In no time, there arose protests about the unfairness of the program’s exclusivity.

A group of 210 prominent black men, including actor Danny Glover, signed a letter to President Obama urging him to include women “of color” in the My Brother’s Keeper program. Then more than 1,000 women of equal color and equal, though gender-disadvantaged, prominence delivered their own letter to the president.

Applauding “the efforts on the part of the White House, private philanthropy, social justice organizations and others to move beyond colorblind approaches to race-specific problems,” the ladies’ letter, publicized by the African American Policy Forum, expressed being “profoundly troubled about the exclusion of women and girls of color from this critical undertaking. The need to acknowledge the crisis facing boys should not come at the expense of addressing the stunted opportunities for girls who live in the same households, suffer in the same schools, and struggle to overcome a common history of limited opportunities caused by various forms of discrimination.”

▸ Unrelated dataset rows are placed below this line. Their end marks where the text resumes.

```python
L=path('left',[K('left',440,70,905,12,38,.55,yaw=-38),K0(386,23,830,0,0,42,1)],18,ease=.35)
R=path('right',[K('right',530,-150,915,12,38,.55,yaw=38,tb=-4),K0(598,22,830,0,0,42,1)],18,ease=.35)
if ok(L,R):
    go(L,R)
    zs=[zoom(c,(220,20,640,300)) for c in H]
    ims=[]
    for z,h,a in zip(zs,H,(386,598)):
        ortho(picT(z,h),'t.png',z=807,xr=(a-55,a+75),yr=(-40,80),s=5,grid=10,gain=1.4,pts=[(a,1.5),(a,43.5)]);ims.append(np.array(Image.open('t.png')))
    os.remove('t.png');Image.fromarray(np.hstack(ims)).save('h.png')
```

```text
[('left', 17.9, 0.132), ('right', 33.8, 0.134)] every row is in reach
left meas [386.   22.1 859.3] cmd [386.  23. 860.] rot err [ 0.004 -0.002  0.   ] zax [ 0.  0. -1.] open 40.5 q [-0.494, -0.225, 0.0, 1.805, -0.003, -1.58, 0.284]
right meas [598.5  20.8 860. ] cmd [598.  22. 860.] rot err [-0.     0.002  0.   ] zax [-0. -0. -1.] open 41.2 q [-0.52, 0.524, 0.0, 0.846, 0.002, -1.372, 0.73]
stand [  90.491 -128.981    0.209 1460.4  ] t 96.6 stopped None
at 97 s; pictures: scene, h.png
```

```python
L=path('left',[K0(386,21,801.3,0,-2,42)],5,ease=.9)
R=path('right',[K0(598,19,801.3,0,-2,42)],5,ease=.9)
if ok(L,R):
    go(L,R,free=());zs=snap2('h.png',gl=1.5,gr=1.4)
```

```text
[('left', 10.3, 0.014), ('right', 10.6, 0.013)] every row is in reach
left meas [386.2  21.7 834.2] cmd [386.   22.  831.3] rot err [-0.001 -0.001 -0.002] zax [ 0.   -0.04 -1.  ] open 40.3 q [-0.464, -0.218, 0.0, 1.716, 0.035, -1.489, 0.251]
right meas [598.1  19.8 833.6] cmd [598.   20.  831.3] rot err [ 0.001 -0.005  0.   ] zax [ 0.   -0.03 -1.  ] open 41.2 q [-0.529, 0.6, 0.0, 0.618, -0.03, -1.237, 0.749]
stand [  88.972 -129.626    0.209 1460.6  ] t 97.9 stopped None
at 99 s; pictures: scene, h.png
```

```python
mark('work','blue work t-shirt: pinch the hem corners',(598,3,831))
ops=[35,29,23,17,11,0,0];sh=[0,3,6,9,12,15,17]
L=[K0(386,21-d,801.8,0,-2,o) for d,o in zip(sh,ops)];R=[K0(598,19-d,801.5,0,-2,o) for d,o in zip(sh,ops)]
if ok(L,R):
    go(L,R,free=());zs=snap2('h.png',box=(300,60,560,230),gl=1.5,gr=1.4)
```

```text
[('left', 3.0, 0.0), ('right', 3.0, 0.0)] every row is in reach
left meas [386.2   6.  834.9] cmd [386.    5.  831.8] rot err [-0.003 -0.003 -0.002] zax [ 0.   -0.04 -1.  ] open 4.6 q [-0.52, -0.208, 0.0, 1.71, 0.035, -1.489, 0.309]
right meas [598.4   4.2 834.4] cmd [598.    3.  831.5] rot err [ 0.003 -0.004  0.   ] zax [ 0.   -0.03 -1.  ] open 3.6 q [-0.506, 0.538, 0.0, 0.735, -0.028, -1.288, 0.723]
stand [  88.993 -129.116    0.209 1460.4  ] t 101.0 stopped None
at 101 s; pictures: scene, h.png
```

Nonetheless, the White House, where women also suffer an unconscionable 13 percent pay gap compared to men, continues to exclude women — even women of color — from official societal membership in the My Brother’s Keeper club.

And what about the poor, seemingly colorless, white boys or girls who might need some help? Excluded. No rooms for whites or women at this particular inn.

Let’s not get carried away, though. Sometimes structuring programs by race or gender makes sense — when addressing problems that are uniquely felt by or solved due to factors specific to race or gender. The letter to Obama from those 1,000 women did refer to “race-specific problems.”

Is that so? Are the problems facing poor black and Latino boys essentially about them being

  1. poor?
  2. black or Latino?
  3. boys?

Whites and women of all races can be poor. Women can be black or Latino. Boys can be white.

“Obama and civil rights advocates point to statistics that show that relative to their white counterparts, African American, Latino and Native American boys are more likely to live in low-income communities with high rates of crime, be raised by single mothers, and to attend poor-performing schools,” The Washington Postreported.

Yes, Native Americans were added to the list of privileged poor after the program’s launch, and Asian American boys, too. But not European Americans.

Still, regardless of which racial categories rack up the worst percentages in a rapid race to the bottom, this society must better address these serious problems of (1) policing in poor communities, (2) single-parenthood, and (3) “poor-performing schools.” And in doing so, we must realize that crime and poverty and broken families and bad schools touch every race and gender.

Which brings to mind another 2014 development. Like “My Brother’s Keeper,” it’s a story about which I meant to write, but somehow never got around to. In June, California Superior Court Judge Rolf M. Treu decided a very consequential lawsuit, Vergara v. California, brought by nine “disadvantaged” students against the state’s school system. He declared that teacher tenure and other “protections” teachers have against dismissal from their positions are unconstitutional because by locking-in poor performing teachers the students they teach are denied their “right” to an education.

In short, the judge found what many of us have long known: the public schools work to protect unionized teachers, not “the children.”

Students Matter, the group behind the Vergara v. California lawsuit, is now litigating a similar case in New York — and looking at other states, too. These folks seem to understand that there’s more to helping the poor than merely appearing to do so.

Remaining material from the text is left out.